- O STF, na Primeira Turma, decide nesta terça-feira se Eduardo Bolsonaro (PL-SP) é condenado ou absolvido por coação no curso do processo sobre a tentativa de golpe de 2022.
- A Procuradoria-Geral da República sustenta que o ex-deputado atuou sob pressão do governo dos Estados Unidos para destabilizar o julgamento e favorecer Jair Bolsonaro.
- A PGR aponta evidências como mensagens, declarações e ações associadas a sanções estrangeiras contra ministros do Supremo e o Brasil, citando, entre outros, a nota de Donald Trump e medidas de pressão.
- A defesa, pela Defensoria Pública da União, pede absolvição por falta de provas e questiona a regularidade do processo, alegando liberdade de expressão e defesa insuficiente.
- Caso seja condenado, Eduardo pode ficar inelegível; a defesa contesta a validade do julgamento, alegando irregularidades processuais e apontando possível imparcialidade do julgador.
O STF se prepara para julgar nesta terça-feira a acusação contra o deputado cassado Eduardo Bolsonaro (PL-SP) por coação no curso do processo da chamada trama golpista de 2022. A PGR sustenta que o ex-parlamentar atuou com apoio do governo dos EUA para intimidar ministros do Supremo e pressionar pela não condenação do então presidente Jair Bolsonaro. Caso seja condenado, Eduardo pode tornar-se inelegível.
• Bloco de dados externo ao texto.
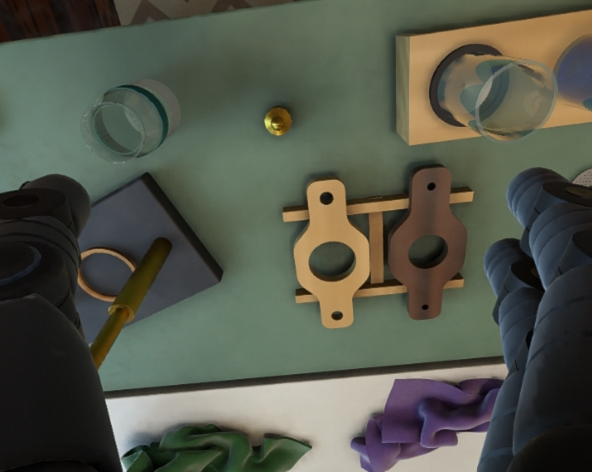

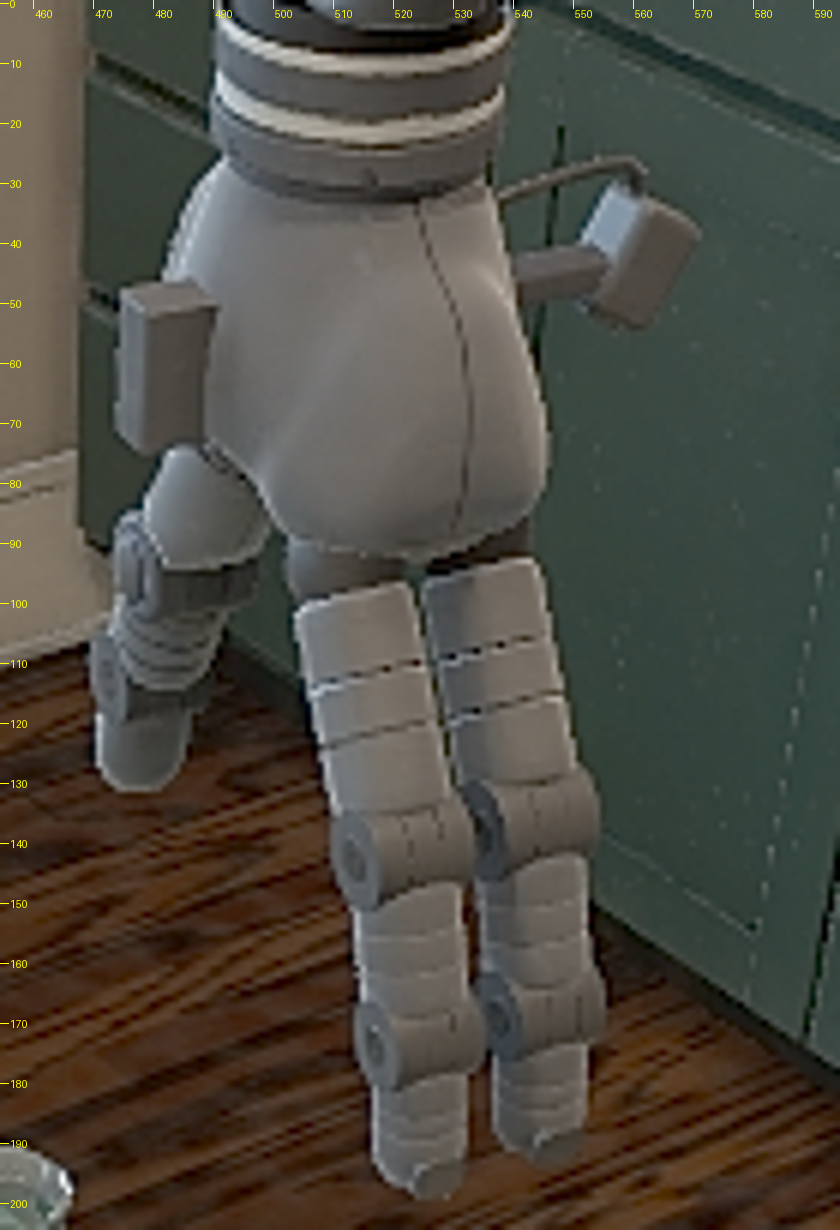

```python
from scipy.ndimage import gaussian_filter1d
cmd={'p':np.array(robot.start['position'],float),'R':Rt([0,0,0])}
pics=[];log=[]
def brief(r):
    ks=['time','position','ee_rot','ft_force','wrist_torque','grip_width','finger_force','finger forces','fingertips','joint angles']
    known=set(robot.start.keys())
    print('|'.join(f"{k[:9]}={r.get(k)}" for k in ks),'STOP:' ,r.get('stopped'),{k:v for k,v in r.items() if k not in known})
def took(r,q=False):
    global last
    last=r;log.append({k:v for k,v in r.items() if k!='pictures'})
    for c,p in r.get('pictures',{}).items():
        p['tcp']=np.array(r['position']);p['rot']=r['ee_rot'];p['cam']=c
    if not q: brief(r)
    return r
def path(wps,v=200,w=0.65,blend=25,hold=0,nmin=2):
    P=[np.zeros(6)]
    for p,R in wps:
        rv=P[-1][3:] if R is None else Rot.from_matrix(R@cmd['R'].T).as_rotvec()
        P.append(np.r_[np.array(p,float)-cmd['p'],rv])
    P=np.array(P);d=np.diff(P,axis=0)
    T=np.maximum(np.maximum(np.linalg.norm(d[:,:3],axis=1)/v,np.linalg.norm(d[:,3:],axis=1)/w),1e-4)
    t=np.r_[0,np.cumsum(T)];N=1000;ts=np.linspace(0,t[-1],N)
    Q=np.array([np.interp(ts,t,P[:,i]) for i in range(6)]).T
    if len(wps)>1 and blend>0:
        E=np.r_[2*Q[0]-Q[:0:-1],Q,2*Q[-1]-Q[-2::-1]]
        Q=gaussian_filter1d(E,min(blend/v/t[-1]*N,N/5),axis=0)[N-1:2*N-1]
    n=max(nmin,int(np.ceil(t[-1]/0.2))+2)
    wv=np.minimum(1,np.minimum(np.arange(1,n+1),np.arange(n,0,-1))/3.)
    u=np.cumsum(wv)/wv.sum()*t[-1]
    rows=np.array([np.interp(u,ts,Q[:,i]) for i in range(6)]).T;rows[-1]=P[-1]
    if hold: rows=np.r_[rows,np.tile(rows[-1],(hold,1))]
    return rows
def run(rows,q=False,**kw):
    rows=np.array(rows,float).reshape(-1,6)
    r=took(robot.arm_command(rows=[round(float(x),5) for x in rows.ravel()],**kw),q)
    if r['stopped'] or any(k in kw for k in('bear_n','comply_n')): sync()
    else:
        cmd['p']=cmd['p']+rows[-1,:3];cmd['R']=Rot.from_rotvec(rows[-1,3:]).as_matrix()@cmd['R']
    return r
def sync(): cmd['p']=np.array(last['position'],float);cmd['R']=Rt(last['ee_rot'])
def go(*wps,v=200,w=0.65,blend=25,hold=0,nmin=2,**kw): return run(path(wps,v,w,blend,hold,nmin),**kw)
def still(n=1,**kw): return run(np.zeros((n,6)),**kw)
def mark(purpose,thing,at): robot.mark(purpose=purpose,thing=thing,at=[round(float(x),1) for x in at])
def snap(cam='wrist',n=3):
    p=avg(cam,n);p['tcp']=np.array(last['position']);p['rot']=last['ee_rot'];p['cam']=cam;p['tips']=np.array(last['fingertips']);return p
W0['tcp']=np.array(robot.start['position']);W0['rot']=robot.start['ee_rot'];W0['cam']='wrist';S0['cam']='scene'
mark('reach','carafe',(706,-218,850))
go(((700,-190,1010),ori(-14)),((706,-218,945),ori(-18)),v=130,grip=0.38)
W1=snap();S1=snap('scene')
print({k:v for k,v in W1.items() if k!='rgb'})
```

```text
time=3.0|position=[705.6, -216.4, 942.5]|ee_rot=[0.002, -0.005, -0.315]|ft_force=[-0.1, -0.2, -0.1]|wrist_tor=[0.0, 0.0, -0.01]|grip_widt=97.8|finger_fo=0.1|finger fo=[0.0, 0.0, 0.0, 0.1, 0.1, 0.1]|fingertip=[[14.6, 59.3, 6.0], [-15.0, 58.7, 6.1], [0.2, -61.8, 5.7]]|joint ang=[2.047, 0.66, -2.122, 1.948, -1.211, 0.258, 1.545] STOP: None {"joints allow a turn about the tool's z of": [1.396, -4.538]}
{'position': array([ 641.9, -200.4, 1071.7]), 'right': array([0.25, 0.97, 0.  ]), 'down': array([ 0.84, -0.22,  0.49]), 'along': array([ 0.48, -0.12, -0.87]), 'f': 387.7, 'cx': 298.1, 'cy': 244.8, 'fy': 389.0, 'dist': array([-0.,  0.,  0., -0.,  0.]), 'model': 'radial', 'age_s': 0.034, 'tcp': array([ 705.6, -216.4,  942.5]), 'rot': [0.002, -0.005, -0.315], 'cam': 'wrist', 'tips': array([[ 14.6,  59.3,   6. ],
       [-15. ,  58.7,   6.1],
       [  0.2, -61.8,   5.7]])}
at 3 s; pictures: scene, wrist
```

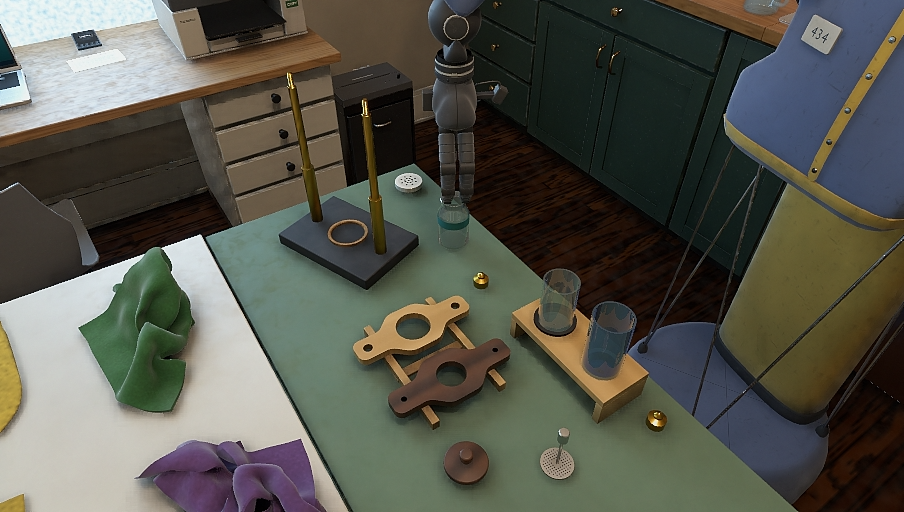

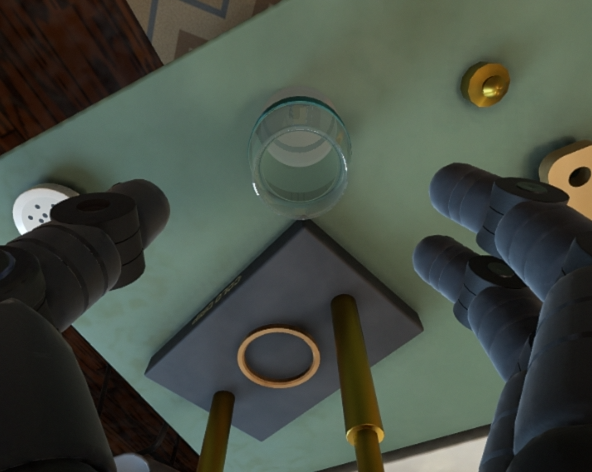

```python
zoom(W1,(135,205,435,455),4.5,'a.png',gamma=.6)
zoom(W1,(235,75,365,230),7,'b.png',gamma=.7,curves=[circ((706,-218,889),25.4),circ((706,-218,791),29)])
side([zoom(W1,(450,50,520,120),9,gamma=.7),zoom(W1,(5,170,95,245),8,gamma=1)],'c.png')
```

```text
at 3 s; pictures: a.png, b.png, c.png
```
A denúncia afirma que Eduardo articulou ações para impor sanções, criando um ambiente de instabilidade e temor. Entre as evidências citadas estão mensagens, entrevistas e contatos com autoridades americanas que teriam visado influenciar o julgamento no STF. A defesa, por sua vez, contesta a denúncia e sustenta a ausência de provas suficientes para configuração do crime, além de alegar violação de garantias processuais.
Acusação
A PGR sustenta que as condutas do réu foram moldadas pela ameaça de medidas estrangeiras, inclusive com intervenções que teriam ocorrido após mobilização de agentes norte-americanos. O Ministério Público afirma que as ações não foram meras declarações, mas medidas com potencial lesivo direcionadas a comprometer o andamento judicial e favorecer interesses do então governo.
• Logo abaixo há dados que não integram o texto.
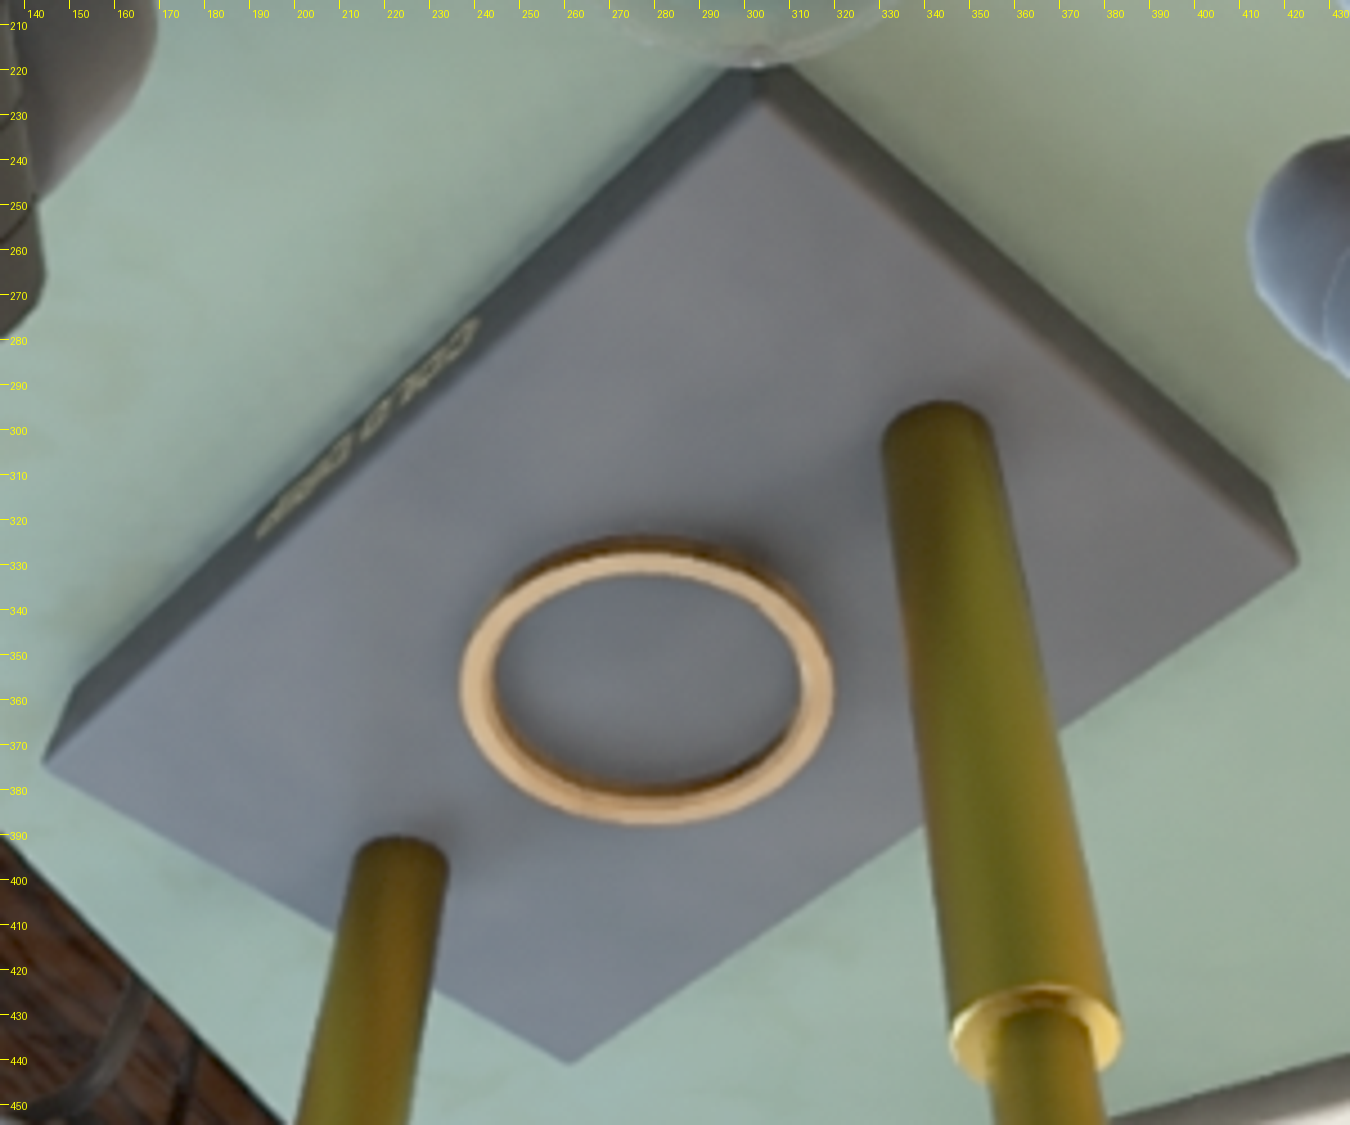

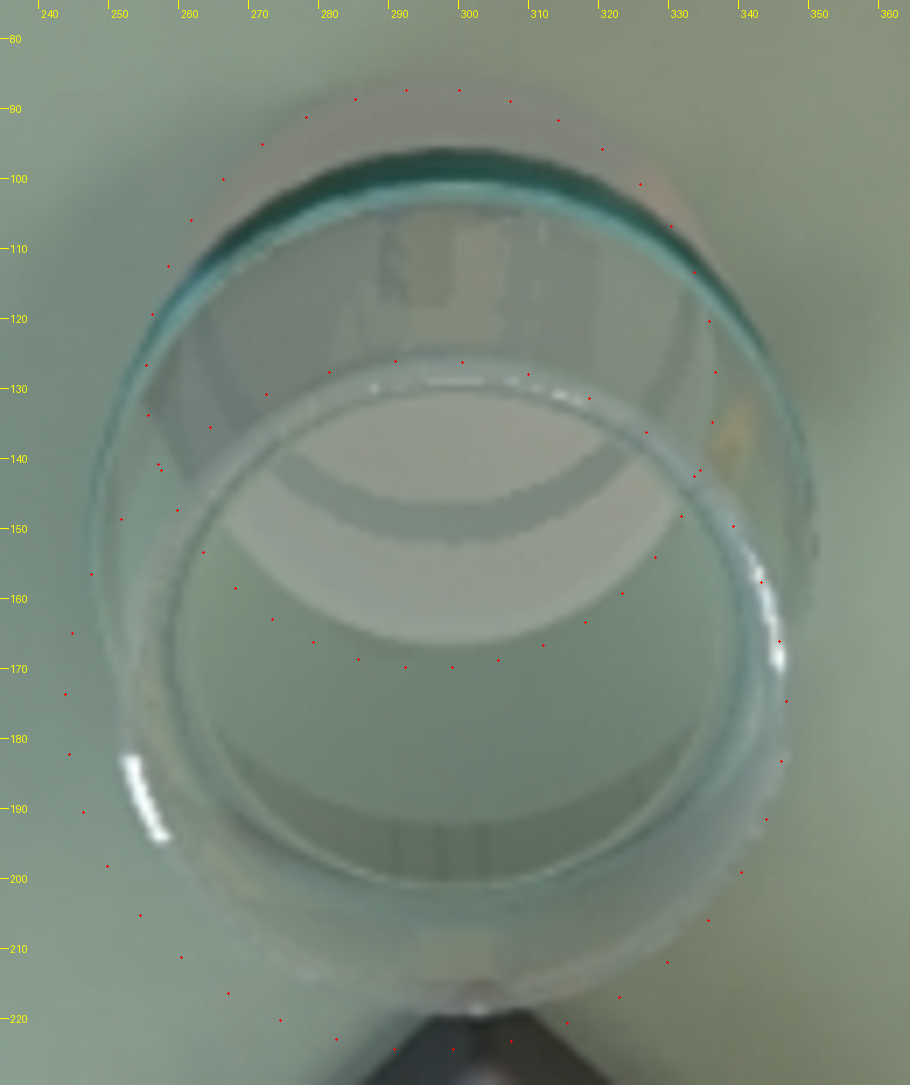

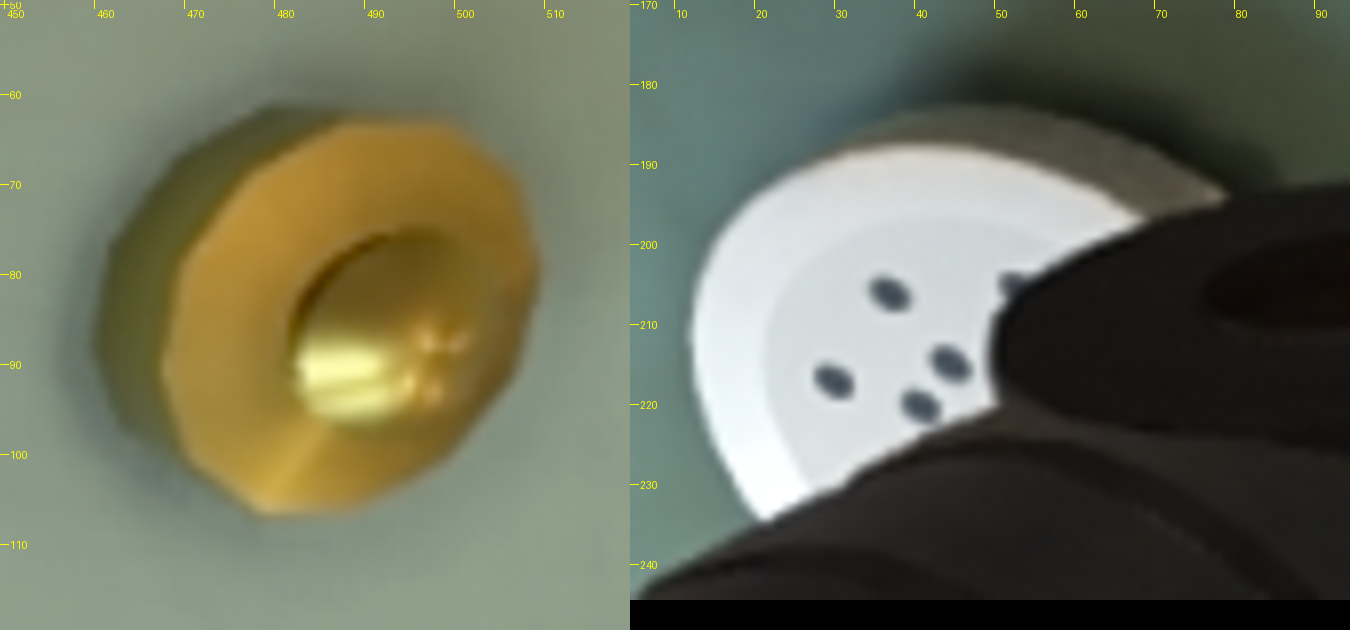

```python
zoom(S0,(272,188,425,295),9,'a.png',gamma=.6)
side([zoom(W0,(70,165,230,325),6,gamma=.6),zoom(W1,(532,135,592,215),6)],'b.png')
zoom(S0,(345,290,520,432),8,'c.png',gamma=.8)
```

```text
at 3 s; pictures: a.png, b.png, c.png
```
Entre os elementos de prova citados pela PGR estão relatos de uma nota de um ex-presidente americano que sugeria tarifação elevadas sobre produtos brasileiros, além de intercâmbios em que Eduardo defenderia a imposição de tarifas e convidaria a elite nacional a apoiar pressões sobre ministros do STF. A denúncia também aponta o recebimento de apoio de autoridades dos EUA após anúncios de restrições a vistos para ministros do STF e a aplicação de sanções a um ministro brasileiro com base em leis internacionais.
Defesa
A Defensoria Pública da União pediu a absolvição, alegando insuficiência de provas e apontando problemas processuais, como possível nulidade de citação. A defesa sustenta que os atos descritos não configuram crime e estariam protegidos pela liberdade de expressão e pela imunidade parlamentar. Segundo a DPU, não houve dolo específico de favorecer o próprio grupo ou terceiros mediante coação de juízes, o que seria requisito para condenação.